Fortan verhielt sich Schumann der hereinbrechenden Revolution gegenüber durchaus passiv. Der Maiaufstand des Jahres 1849 vertrieb ihn aus der Stadt. Nicht den Politiker in ihm, der sicher innerlich der ganzen Bewegung sympathisch gegenüberstand, aber den Künstler drängte es, die Stätte des Lärmens und Tobens zu verlassen und an stillem Orte die Ruhe und Sammlung zu weiteren Arbeiten wiederzuerlangen. Er schlug seinen Wohnsitz für ein paar Wochen in Kreischa auf, einem Dorfe in der Umgebung von Dresden.

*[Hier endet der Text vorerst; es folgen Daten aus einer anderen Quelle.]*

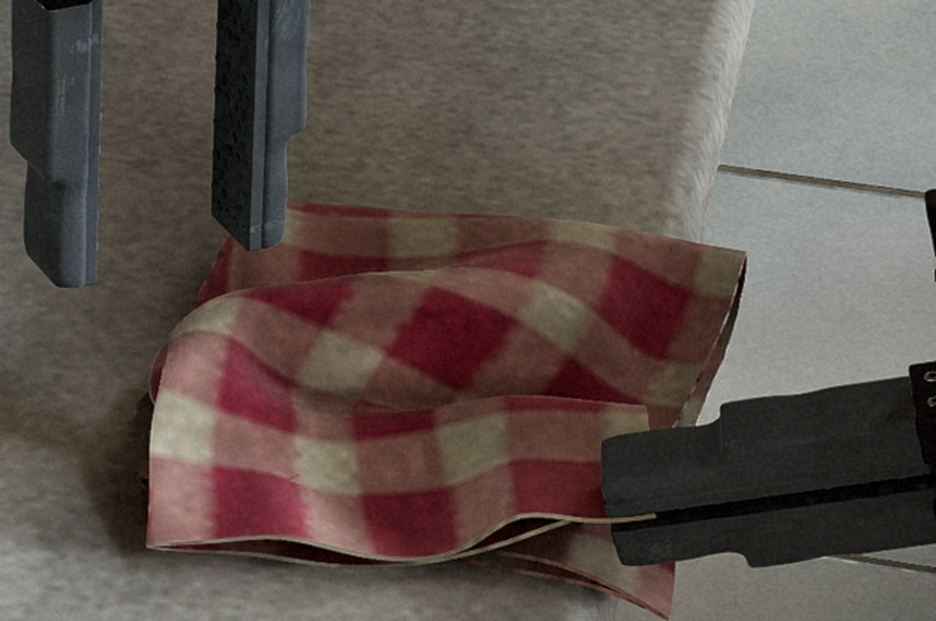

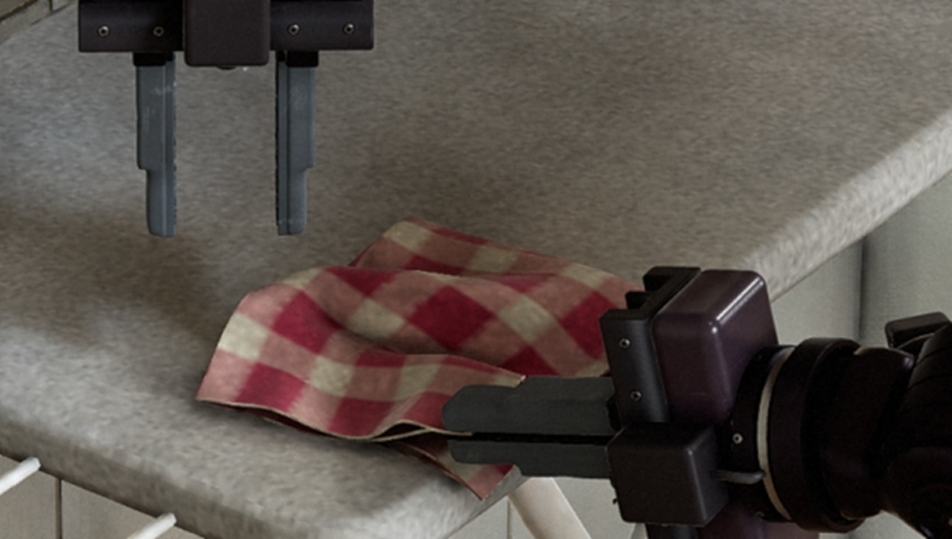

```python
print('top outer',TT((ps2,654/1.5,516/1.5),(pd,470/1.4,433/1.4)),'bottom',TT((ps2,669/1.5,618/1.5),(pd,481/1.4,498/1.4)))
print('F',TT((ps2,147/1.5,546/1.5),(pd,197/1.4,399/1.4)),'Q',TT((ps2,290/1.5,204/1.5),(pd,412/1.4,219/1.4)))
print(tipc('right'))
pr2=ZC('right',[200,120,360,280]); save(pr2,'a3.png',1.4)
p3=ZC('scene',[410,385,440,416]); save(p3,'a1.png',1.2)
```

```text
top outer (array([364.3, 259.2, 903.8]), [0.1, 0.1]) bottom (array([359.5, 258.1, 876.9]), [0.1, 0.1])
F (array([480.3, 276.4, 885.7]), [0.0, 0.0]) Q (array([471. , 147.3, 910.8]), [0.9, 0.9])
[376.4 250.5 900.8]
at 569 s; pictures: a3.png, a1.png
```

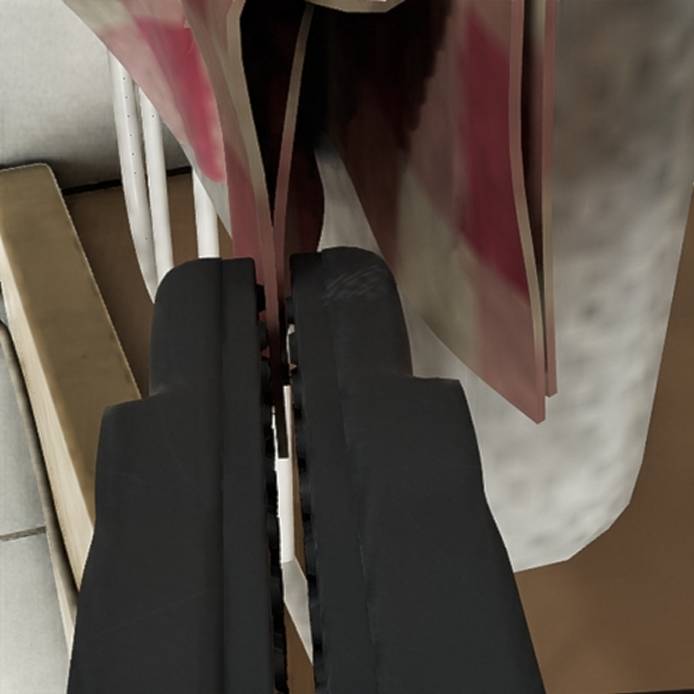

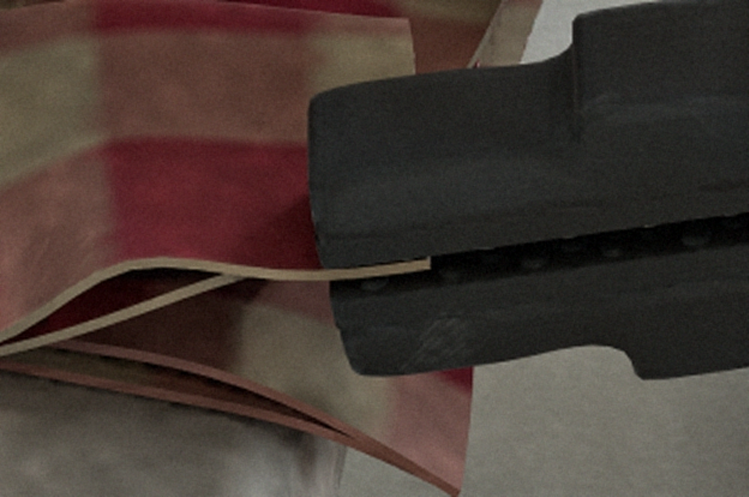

Hier setzte er die schon zu Anfang des Jahres begonnene erstaunlich reiche kompositorische Tätigkeit fort. Es war das fruchtbarste Jahr seines gesammten Schaffens, „als ob die Stürme den Menschen mehr in sein Inneres trieben, so fand ich nur darin ein Gegengewicht gegen das von außen so furchtbar Hereinbrechende.“51) Weitaus die meisten der oben angeführten Werke sind in diesem Jahre entstanden, inmitten der Stürme der Revolution, der Sorgen um die Aufführung der Genoveva und des Bangens um die eigene Zukunft. Denn der Aufenthalt in Dresden, so wohl er sich dort auch fühlen mochte, schaffte dem rastlos vorwärts drängenden Künstler doch nicht die rechte innere Befriedigung. Leipzig, die alte vertraute Heimath, tauchte wieder vor ihm auf, und deutlich sprach er die Absicht aus, sich um die Stelle des Dirigenten der Gewandhaus-Konzerte zu bewerben, da verlautete, Julius Rietz würde als Nachfolger Nicolais nach Berlin gehen. 52) Es drängte ihn nach einer „geregelten Tätigkeit“53) die ihm in Dresden trotz Chorverein und Liedertafel — von letzterer war er nach zweijähriger Tätigkeit „der ewigen Quartsextakkorde müde“ 54) zurückgetreten — versagt blieb. Allein Rietz blieb in Leipzig, und damit wurden Schumanns Pläne nach dieser Richtung hin zunichte. Dagegen tauchte Ende 1849 ein anderer Plan auf, der schließlich nach mancherlei Überlegung zur Verwirklichung gelangen sollte. Ferd. Hiller, Schumanns Vorgänger in der Direktion der Dresdener Liedertafel, war von Düsseldorf, wo er seit 1847 städtischer Kapellmeister gewesen, in gleicher Eigenschaft nach Köln berufen worden und hatte Schumann zu seinem Nachfolger vorgeschlagen.

Dieser zögerte anfangs lange, denn noch winkte ihm eine Zeitlang eine Kapellmeisterstelle am Dresdener Hoftheater. Erst als alle Hoffnung nach dieser Seite hin geschwunden war, ging er auf Hillers Vorschlag ein und so erfolgte denn die Übersiedelung nach „Düsseldorf am 2. September 1850. Vorher machte das Ehepaar noch eine glänzende Konzerttour nach Hamburg, wo sie die Bekanntschaft Jenny Linds machten. Zum Dank für ihre Mitwirkung widmete ihr Schumann sein op. 89 (Sechs Gesänge von Wilfried v. d. Neun).

Die Fahrt an den Rhein sollte die letzte des unglücklichen Künstlers sein. Er hatte infolge der geistigen Anstrengung und der mannigfachen Aufregungen schon Ende 1849 wieder stark unter Kopfschmerz zu leiden gehabt; Unruhe und Bangen ergriffen ihn, als er in einem Buche von der Existenz einer Irrenanstalt in Düsseldorf las. „Ich muss mich sehr vor allen melancholischen Eindrücken in Acht nehmen. Und leben wir Musiker, Du weissest es ja, so oft auf sonnigen Höhen, so schneidet das Unglück der Wirklichkeit um so tiefer ein, wenn es sich so nackt vor die Augen stellt. Mir wenigstens geht es so mit meiner lebhaften Phantasie.“ 55)

Mit solchen Gedanken im Herzen zog Schumann seinem neuen Bestimmungsorte entgegen.